Ao folhear revistas ou álbuns muito antigos, uma das coisas que mais me surpreende é a forma como as pessoas se vestiam: as senhoras sempre de saia ou vestido, lábios pintados e cabelo arranjado, os homens de casaco e, invariavelmente, de chapéu. Ainda há velhotes que fazem questão de manter esse brio na escolha da indumentária, pois no seu tempo, e até às últimas décadas do século XX, sair à rua, mesmo que fosse por breves instantes, implicava um certo esmero com o visual. E se estivéssemos perante uma ida ao teatro ou a um bom restaurante, esse esmero aumentava ainda mais. Ninguém se atrevia a ir a um espetáculo de qualquer maneira. Era até considerada uma falta de educação.
Depois chegou a revolução cultural dos anos 60, o espírito hippie de ir contra as regras e lutar pela liberdade, incluindo a de vestir o que se quisesse. As mulheres soltaram os cabelos e largaram os vestidos, os homens livraram-se das gravatas e dos chapéus e a moda sofreu uma volta de 180 graus. Nas décadas seguintes, a fronteira inequívoca entre roupa formal e roupa de trabalho começa a esbater-se e, fosse qual fosse a ocasião, a aposta ia para um estilo mais descontraído e informal. Ninguém queria andar apertado, espartilhado, engravatado, embonecado. A roupa de desporto saiu à rua e todos se congratularam por poderem usar peças mais leves e confortáveis, graças também ao advento do poliéster. Ainda assim, continuou a haver um certo cuidado na maneira como alguém se apresentava em determinadas situações. Mesmo se olharmos para o início do século XXI, era impensável entrar na discoteca da moda de ténis ou ir trabalhar de fato de treino, a não ser que trabalhasse num ginásio. A um funeral ia-se de preto, a um casamento levava-se gravata. Ponto assente.

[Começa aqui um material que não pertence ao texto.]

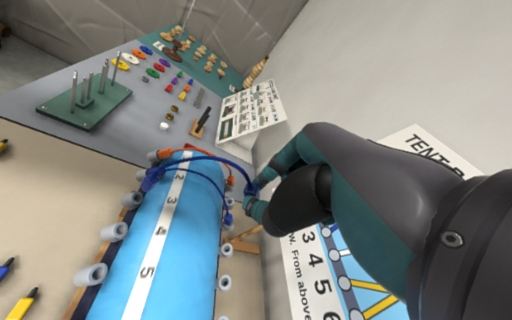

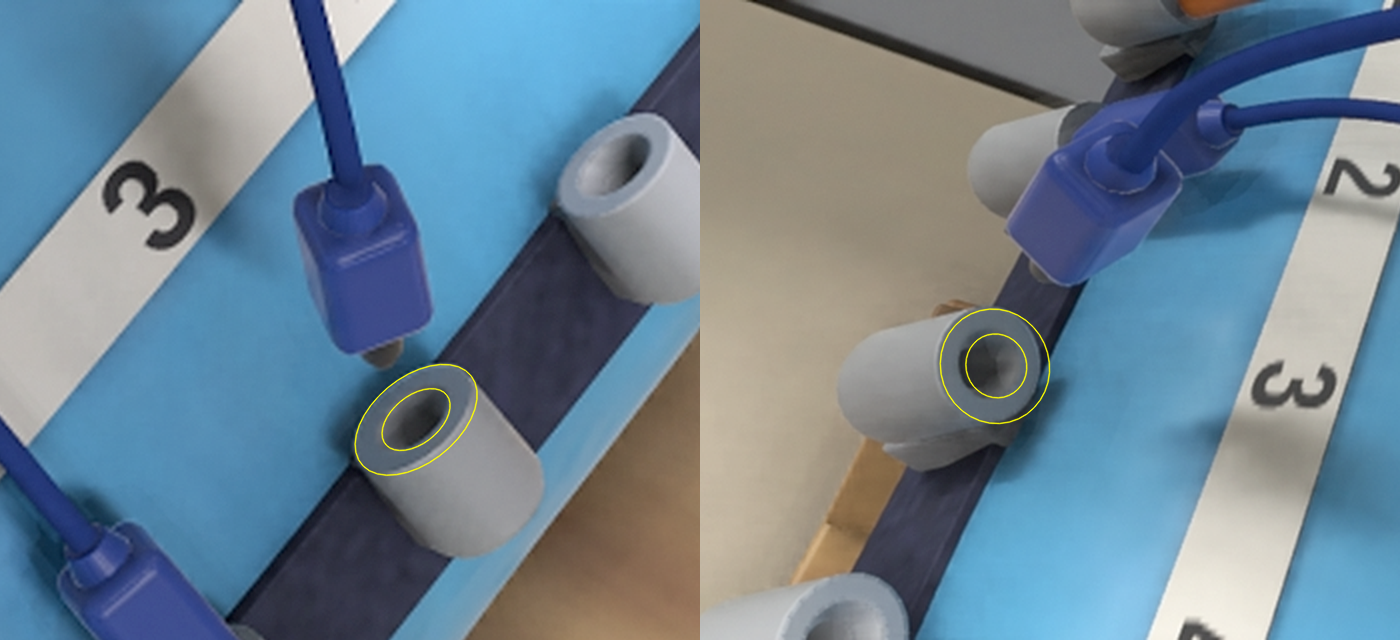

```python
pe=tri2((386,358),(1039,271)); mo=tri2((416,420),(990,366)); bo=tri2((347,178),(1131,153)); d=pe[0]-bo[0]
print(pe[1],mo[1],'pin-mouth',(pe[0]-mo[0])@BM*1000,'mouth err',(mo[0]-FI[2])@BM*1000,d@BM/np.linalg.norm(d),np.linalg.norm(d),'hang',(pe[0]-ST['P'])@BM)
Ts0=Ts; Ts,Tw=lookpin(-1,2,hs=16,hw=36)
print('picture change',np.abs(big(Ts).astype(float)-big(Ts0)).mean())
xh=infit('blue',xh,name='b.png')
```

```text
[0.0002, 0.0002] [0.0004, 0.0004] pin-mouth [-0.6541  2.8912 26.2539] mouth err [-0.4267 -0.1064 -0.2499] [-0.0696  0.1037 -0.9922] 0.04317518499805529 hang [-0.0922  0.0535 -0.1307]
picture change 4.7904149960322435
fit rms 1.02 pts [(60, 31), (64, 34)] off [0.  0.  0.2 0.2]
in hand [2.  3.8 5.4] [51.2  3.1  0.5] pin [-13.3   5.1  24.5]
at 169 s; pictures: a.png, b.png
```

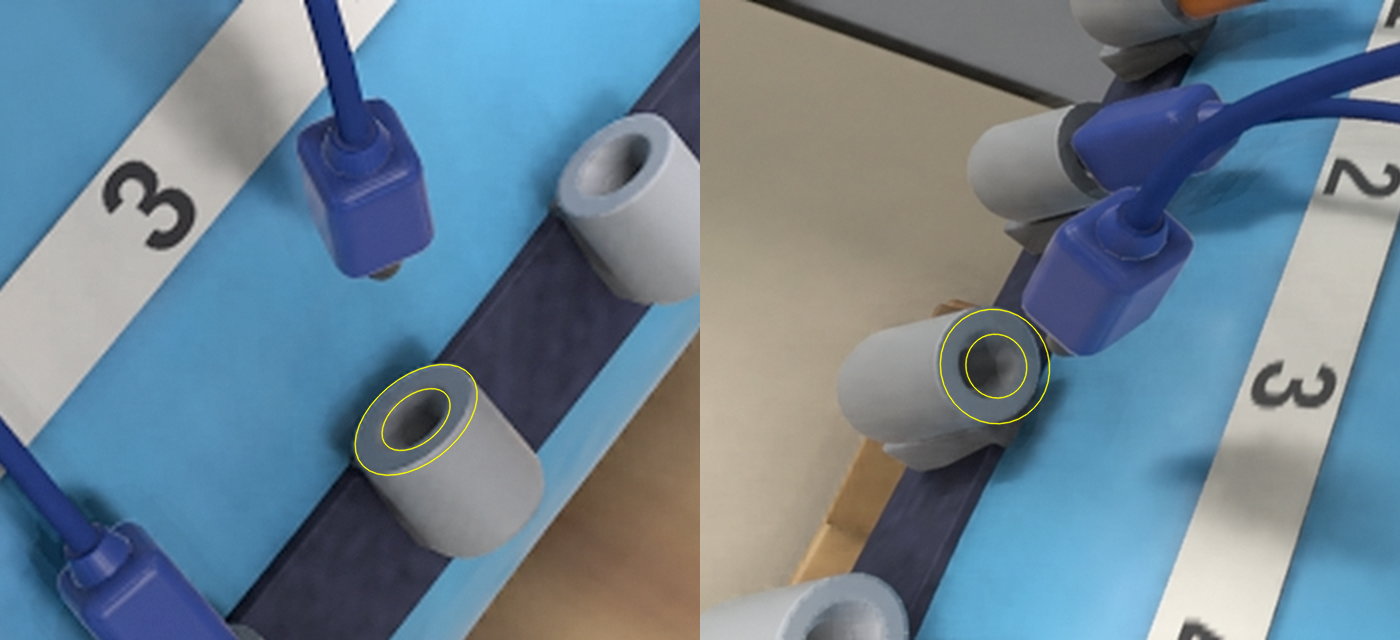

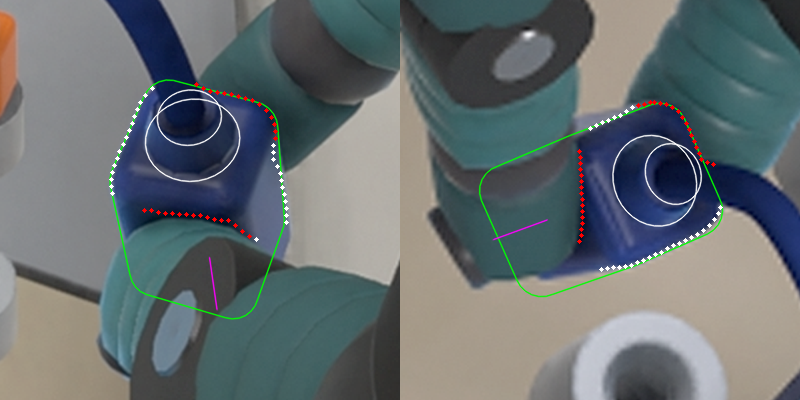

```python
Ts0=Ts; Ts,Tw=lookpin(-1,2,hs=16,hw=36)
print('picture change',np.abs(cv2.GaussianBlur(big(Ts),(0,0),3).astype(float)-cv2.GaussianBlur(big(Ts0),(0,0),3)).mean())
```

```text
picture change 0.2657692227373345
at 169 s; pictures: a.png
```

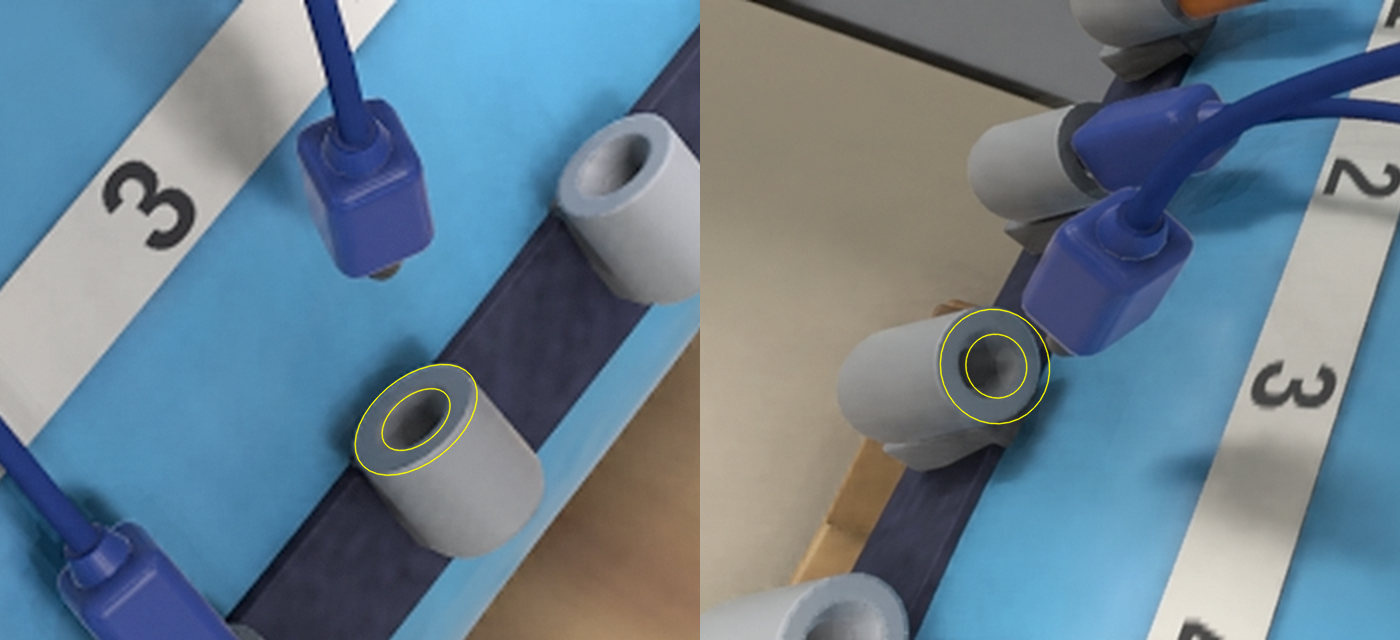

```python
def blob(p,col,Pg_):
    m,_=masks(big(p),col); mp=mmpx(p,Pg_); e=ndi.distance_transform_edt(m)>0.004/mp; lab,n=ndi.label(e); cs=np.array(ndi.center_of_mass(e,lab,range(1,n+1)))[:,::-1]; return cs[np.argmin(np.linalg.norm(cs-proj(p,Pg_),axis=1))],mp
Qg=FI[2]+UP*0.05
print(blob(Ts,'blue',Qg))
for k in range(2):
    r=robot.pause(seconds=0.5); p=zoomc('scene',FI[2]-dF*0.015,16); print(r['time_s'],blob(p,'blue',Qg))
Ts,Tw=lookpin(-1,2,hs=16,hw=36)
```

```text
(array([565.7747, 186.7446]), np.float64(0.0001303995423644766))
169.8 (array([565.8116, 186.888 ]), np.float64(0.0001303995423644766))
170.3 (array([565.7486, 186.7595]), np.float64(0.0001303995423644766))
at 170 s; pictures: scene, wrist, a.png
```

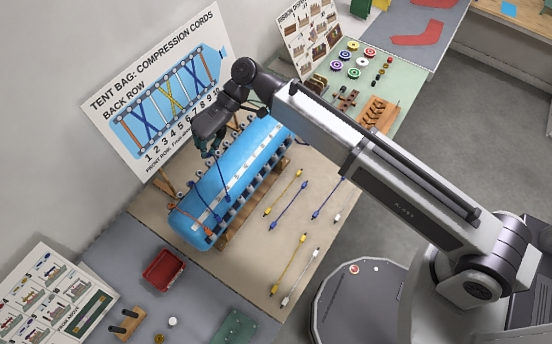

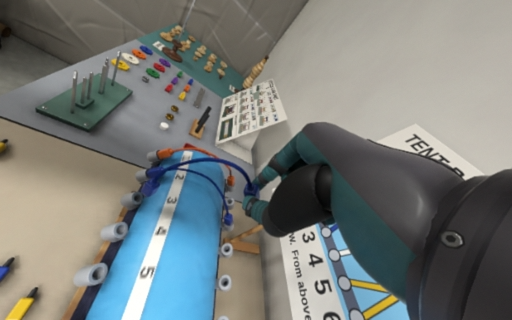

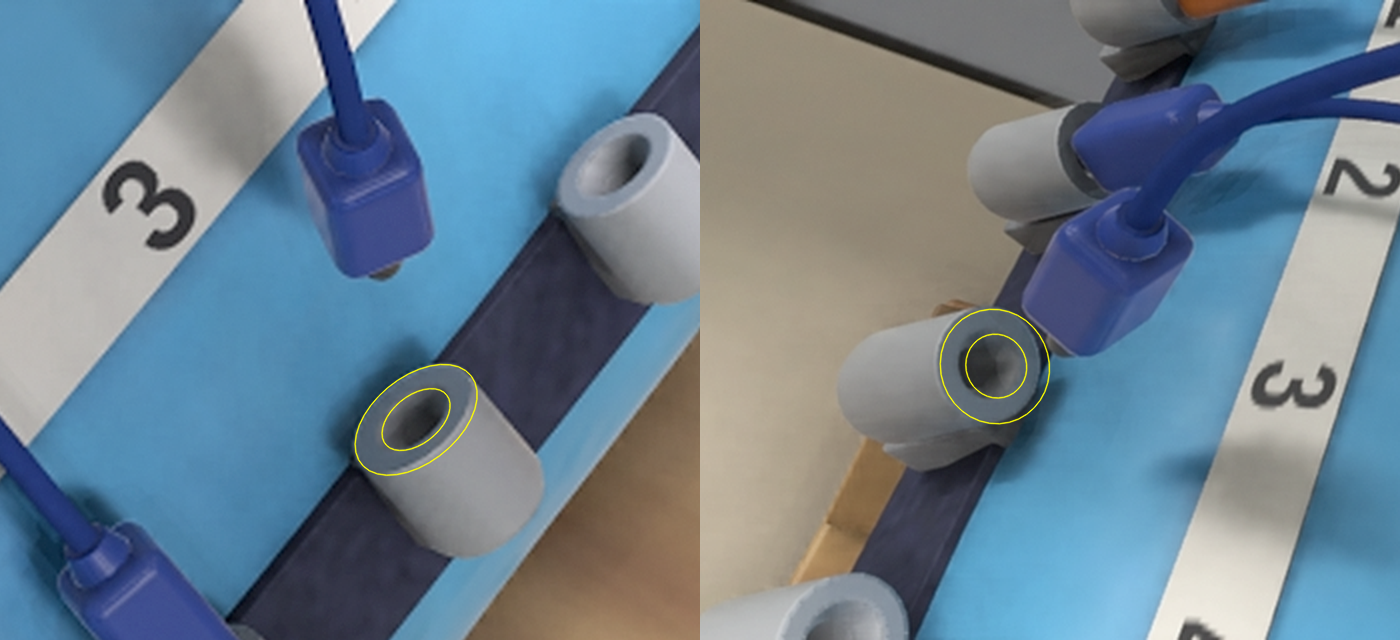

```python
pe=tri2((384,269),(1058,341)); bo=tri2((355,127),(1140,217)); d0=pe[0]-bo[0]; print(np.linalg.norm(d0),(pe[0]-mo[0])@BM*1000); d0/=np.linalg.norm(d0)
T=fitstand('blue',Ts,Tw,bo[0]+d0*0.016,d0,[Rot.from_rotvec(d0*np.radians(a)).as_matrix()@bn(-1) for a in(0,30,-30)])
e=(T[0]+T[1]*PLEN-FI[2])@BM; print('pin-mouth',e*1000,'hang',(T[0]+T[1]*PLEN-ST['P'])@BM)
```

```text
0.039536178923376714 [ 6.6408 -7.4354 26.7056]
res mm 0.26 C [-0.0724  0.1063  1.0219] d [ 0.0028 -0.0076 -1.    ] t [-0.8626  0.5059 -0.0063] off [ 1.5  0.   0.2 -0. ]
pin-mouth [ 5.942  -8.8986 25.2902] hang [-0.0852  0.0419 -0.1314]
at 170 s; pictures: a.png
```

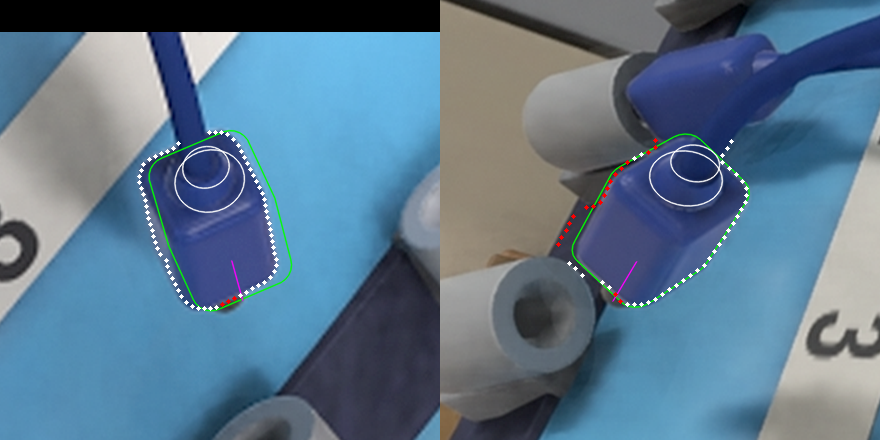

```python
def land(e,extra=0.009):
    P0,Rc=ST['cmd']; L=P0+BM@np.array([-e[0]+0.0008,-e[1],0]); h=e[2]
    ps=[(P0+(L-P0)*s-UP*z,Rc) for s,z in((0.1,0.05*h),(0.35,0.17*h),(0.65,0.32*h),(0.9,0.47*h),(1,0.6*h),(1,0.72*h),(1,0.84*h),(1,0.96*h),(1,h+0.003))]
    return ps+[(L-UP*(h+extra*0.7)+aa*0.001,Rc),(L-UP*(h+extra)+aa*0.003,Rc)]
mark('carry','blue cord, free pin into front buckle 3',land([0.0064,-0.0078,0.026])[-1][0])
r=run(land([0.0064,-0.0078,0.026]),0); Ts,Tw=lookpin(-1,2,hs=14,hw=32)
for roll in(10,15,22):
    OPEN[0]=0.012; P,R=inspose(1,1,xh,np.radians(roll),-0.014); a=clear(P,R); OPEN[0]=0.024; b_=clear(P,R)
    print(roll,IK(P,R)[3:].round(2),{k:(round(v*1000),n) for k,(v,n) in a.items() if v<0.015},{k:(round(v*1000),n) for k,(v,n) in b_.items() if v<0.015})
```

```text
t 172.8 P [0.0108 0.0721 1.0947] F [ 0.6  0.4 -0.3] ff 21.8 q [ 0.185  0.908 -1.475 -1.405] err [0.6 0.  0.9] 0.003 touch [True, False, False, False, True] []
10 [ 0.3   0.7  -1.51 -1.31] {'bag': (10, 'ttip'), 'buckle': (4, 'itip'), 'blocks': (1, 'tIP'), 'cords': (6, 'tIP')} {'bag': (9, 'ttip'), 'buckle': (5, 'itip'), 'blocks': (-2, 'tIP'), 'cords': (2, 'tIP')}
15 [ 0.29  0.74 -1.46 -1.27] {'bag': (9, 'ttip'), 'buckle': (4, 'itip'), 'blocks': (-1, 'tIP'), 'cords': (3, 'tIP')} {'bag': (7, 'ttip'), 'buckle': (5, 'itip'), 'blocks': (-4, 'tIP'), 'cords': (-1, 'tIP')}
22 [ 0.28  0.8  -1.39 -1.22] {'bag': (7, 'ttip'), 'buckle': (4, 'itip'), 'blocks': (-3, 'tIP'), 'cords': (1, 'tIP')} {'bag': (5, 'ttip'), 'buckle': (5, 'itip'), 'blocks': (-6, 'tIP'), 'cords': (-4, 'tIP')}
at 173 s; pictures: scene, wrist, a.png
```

Entrados na terceira década do século XXI, porém, isso deixou de acontecer. Agora é comum ver-se homens de ténis em casamentos e mulheres de calções curtos em funerais. Já ninguém muda de roupa para ir ao teatro e o vestido comprido é algo que só se encontra numa passerelle. Há até quem saia de casa literalmente de pijama sem estar a fugir de um incêndio! Na era do «eu» o argumento para a falta de formalismo é sempre o mesmo: «quero lá saber». Inventam-se nomes para o fenómeno, de “casual style” a “street smart”, e defende-se que cada um deve expressar a sua identidade livremente, colocando sempre o conforto acima do estilo. Mas por muito que o estilo informal tenha contribuído para a democratização da moda e até para causas importantíssimas como a emancipação feminina e o respeito pelos diferentes géneros, até onde poderá ir essa informalidade? Que linha separa o “informal” de o “vestir-se de qualquer maneira”?
Quer queiramos admitir quer não, vestir não serve apenas para cobrir o corpo. É um acto político e social. Durante séculos o que vestíamos foi um espelho da nossa classe, etnia, origem e até da religião. Hoje talvez já não seja, o que é algo positivo, mas até quem faz questão de não seguir nenhuma moda ou a considera uma futilidade está a tomar uma posição. Por mais que queiramos esbater preconceitos e advogar pelos estilos fluídos e multiculturais, por mais desprendidos que sejamos em relação ao que está na moda e ao que os outros pensam, a maneira como nos apresentamos tem impacto na forma como interagem connosco. O que, por conseguinte tem impacto na nossa própria auto-estima. Daí a importância de não menosprezar os códigos de vestuário ou dress code.
Há códigos de vestuário explícitos, como os que aparecem nos convites para um evento, mas também há os implícitos, que dependem do bom-senso de cada um. Aquilo que nos indica que não devemos ir de calças rasgadas para uma entrevista de emprego ou de ténis para o casamento do nosso melhor amigo, só porque um rapper famoso desfilou assim na passadeira vermelha. Se o fizermos não estamos a ser cool nem casual. Estamos apenas a ser desrespeitosos. Mesmo que sejamos adeptos de um estilo descontraído, o desprezo pelos códigos não é libertador. É, sim, revelador de uma certa falta de noção.